Palliative care was approved as a medical specialty in 2008 and is one of the fastest growing fields in medicine. According to the Center to Advance Palliative Care, nearly 60 percent of U.S. hospitals with 50 or more beds have a palliative care program. Hospitals have jumped at having palliative care teams because study after study has found that hospital palliative care teams are associated with significant cost savings (about $1700 per admission for live discharges and $5000 for patients who died). That’s largely because a palliative care team helps link the various teams involved with a patient’s care to make better use of resources. But the benefits aren’t merely about the cost savings, from the patient’s side of things, palliative care helps them to have a better understanding of their illness and helps them to make timely and informed decisions.
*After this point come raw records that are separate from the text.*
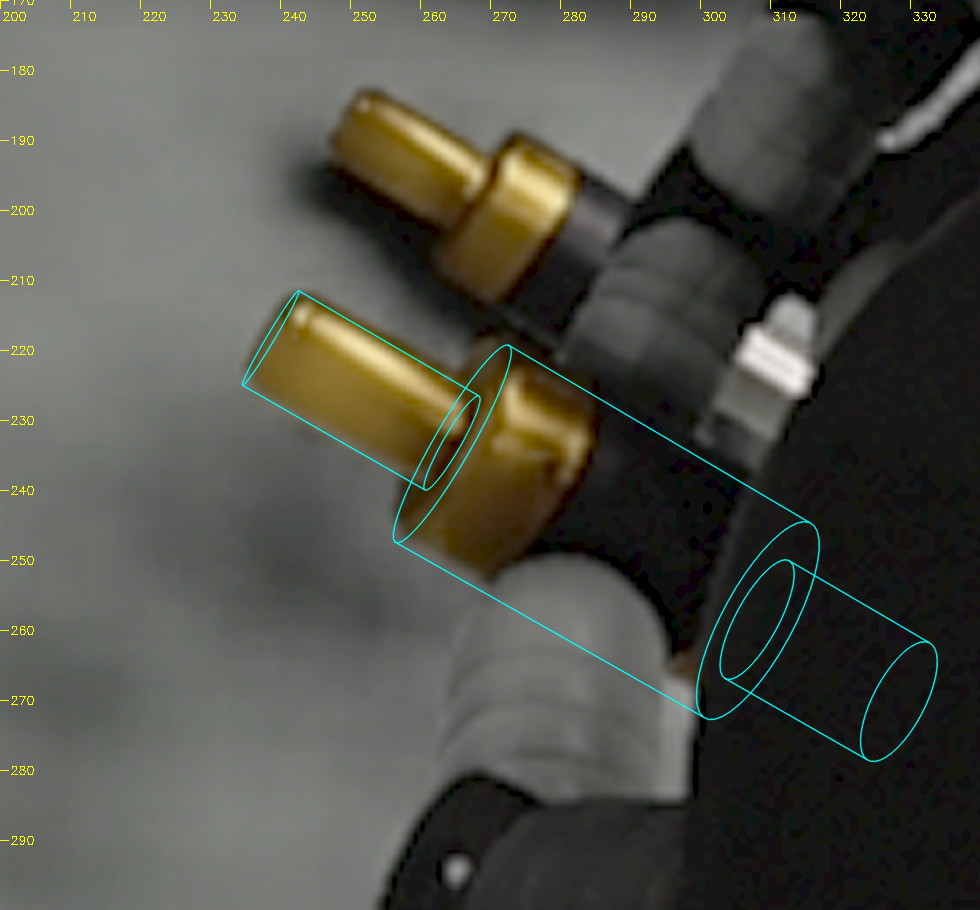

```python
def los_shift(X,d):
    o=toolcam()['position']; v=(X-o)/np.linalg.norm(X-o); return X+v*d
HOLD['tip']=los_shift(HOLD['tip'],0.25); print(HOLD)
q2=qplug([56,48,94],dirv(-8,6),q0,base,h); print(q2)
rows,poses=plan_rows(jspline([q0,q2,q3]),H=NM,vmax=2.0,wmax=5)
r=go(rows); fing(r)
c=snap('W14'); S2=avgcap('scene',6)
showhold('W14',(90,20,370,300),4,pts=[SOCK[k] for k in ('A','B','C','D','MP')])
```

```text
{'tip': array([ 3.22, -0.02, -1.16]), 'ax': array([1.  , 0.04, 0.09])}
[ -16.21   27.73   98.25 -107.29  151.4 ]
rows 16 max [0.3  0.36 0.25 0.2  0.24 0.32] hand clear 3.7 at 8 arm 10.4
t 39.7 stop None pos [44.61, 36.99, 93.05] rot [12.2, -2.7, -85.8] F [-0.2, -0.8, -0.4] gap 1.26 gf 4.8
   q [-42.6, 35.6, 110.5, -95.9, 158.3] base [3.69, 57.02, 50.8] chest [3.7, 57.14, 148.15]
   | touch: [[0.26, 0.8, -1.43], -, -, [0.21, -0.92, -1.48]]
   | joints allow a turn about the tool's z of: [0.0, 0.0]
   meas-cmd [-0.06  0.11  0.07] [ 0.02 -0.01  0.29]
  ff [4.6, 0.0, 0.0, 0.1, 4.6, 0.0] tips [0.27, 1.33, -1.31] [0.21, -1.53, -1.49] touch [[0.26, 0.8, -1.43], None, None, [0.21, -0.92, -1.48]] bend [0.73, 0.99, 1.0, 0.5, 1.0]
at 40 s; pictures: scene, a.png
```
Much of the emphasis that people place on the difference between hospice care and palliative care is that palliative care doesn’t have an expiration date. The patient isn’t expected to die soon. In fact, the patient may be expected to live for quite some time. Ideally, hospice care and palliative care would work in conjunction with each other. A patient would begin palliative treatment for a disease like dementia or cancer. Palliative care could help provide the patient with a higher quality of care and that care could work at being in alignment with the patient’s own desires.
Palliative care teams include doctors, nurses and other professionals that provide the care in a facility such as a hospital, extended care facility or nursing home associated with palliative care, although it can be provided at home. While hospice programs far outnumber palliative care programs, palliative care is one of the fastest growing trends in health care according to the Center to Advance Palliative Care (CAPC), an industry trade group. Over 1700 hospitals with more than 50 beds have a palliative care team. Palliative care often leads to better health outcomes allowing the patient’s primary doctor to treat the underlying disease while the rest of the team’s efforts concentrate on improving the patient’s quality of life. One goal of palliative care not shared by hospice care is to provide the patient with a better understanding of their medical choices.
As the Baby Boomers age, the number of Americans with chronic disease is expected to double over the next 25 years. CAPC expects palliative care to become a significant part of their care. For instance, by 2020, the United States aims to include palliative care as a part of every cancer patients care plan. In the future, palliative care will be an essential component of care for frail and medically compromised elderly patients.